И вновь услышал Шелихов звучащее, как плач:
«Га-а-а... Кры-кры-кры...»
У Кильсея морщинки на лице распустились, и стало видно, что лицо у него доброе, мягкое — одно из тех лиц, глядя на которые душой отдыхаешь.
— По голосам этим многое можно угадать, — сказал Кильсей, — и когда снег первый выпадет, и какой зиме быть. Птица лучше человека в Божьих этих велениях смыслит.
— Это точно, — поддакнул Тимофей. Сказал Шелихову: — Ты посиди, Григорий Иванович, мы в дальние костры плавничка подбросим и мигом назад. Рыбку на камушках поджарим. Поешь с нами.
Наскучило, видно, мужику ночь на берегу сидеть. Рад был приходу Шелихова. Заторопился, пошагал к пылавшему саженях в ста второму костру. Повернул лицо:
— Посиди, посиди. Мы мигом.
Кильсей за ним поспешил. Шелихов вслед им взглянул, подобрал палку, поправил угли в костре. Большое пламя спало, и от костра шёл ровный жар. Хорошо было вот так у огонька посидеть под ветерком.
Тревоги Григория Ивановича были не случайны. Когда пришёл галиот «Симеон и Анна», все приободрились: знать, думалось, на острову этом чёрном, где крестов над могилами безвестными во всех распадках понатыкано, зимовать не придётся. Уйдём. День, другой подождём, придёт «Святой Михаил», и отчалим флотилией от угрюмых берегов. Шелихов приказ о зимовке ватаге не высказал. Надеялся — придёт отставший галиот. А его всё не было. И сказать было трудно: придёт ли, нет ли? Не уснёшь в таком разе.
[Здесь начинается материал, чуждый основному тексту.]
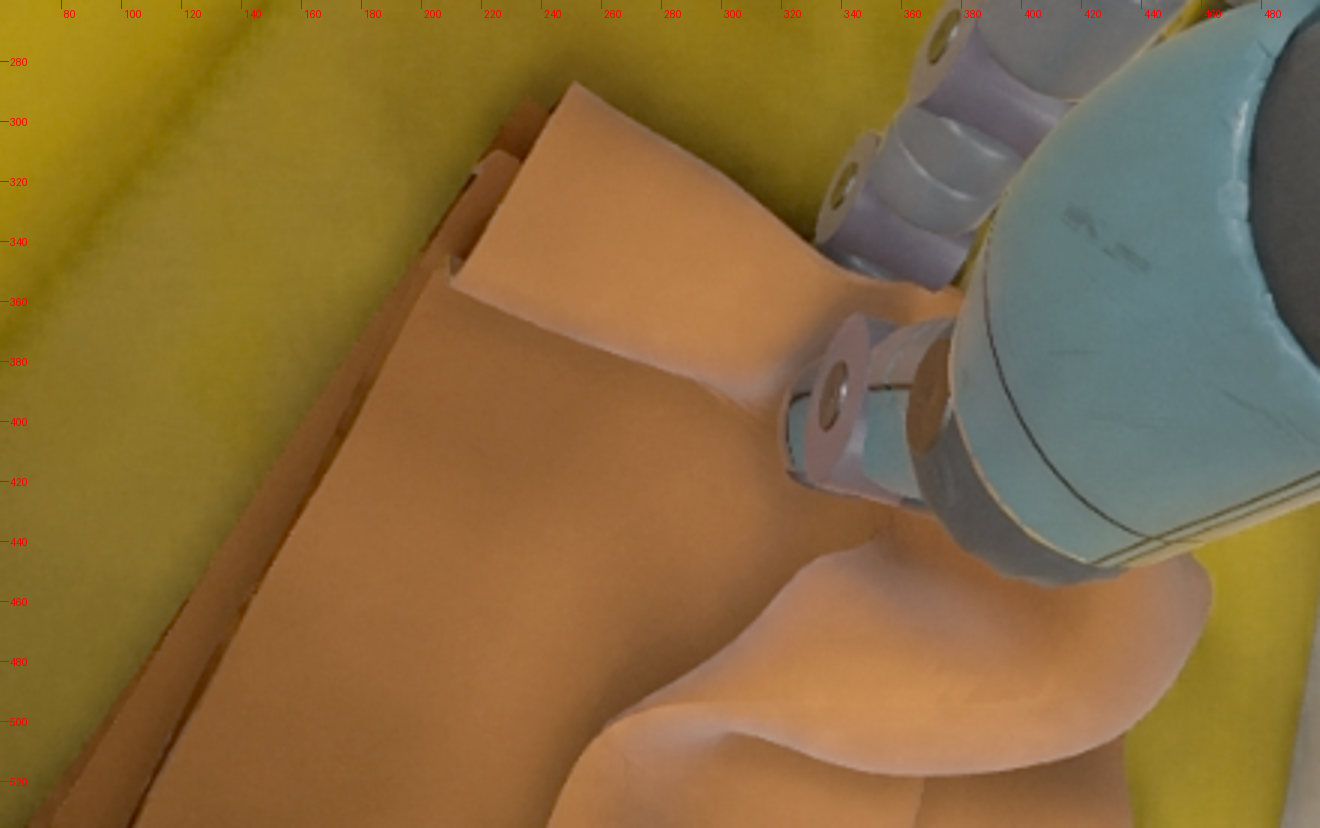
Пламя играло в сушняке. Ползло по веткам, осторожно обнимало сук или полено со всех сторон и вдруг вспыхивало ярко лепестками чудесного цветка, красивее которого не найдено ни на одном лугу. И всё двигалось пламя, трепетало, ежесекундно меняя цвет. То синим светило, то красным, то наливалось солнечным цветом, и опять окрашивалось красным, багровым, синим.
— Задумался ты, Григорий Иванович, — услышал Шелихов голос Тимофея, подошедшего с товарищем. — Знать, есть о чём. А?
Шелихов отвёл глаза от костра.
— В огонь засмотрелся, — улыбнулся.
— Огонь — чудо, — крякнул Кильсей, присаживаясь на гальку и подсовывая на угли плоские лепёшки камней. Рыбу собирался жарить. Взглянул на Шелихова и ещё раз повторил: — Огонь — чудо. По тайге находишься за день так, что и сил нет, а придёшь на заимку, костерок разведёшь, и он тебя и накормит, и напоит, и согреет, и поговорит с тобой.
Тимофей удивился. Лицо его, изъеденное оспой, даже вытянулось.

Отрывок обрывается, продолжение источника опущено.